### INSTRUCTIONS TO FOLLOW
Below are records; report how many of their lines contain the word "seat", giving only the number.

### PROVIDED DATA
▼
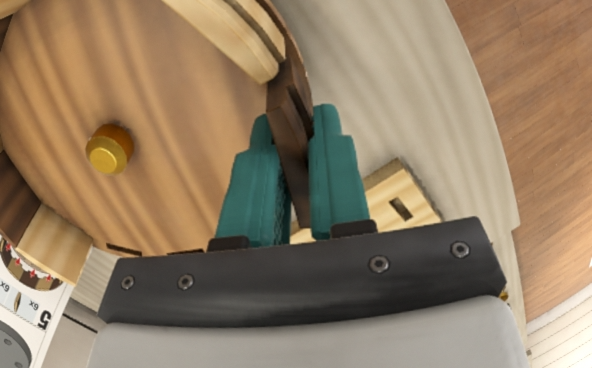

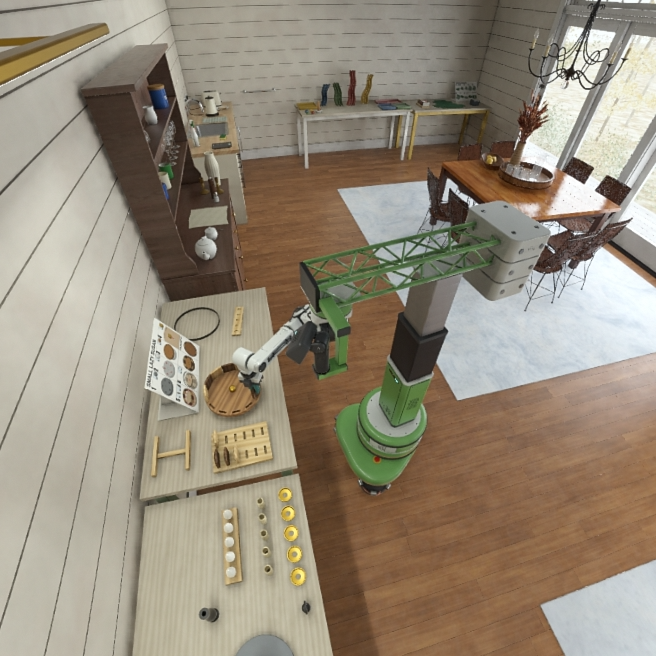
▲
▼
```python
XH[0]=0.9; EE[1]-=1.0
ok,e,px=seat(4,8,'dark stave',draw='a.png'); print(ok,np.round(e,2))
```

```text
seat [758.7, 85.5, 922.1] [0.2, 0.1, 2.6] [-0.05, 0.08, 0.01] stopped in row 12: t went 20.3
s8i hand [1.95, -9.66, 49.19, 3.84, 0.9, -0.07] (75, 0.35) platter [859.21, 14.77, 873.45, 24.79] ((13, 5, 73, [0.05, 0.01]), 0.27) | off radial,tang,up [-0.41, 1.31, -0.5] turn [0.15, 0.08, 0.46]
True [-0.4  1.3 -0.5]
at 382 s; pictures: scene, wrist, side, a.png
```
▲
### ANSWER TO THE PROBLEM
2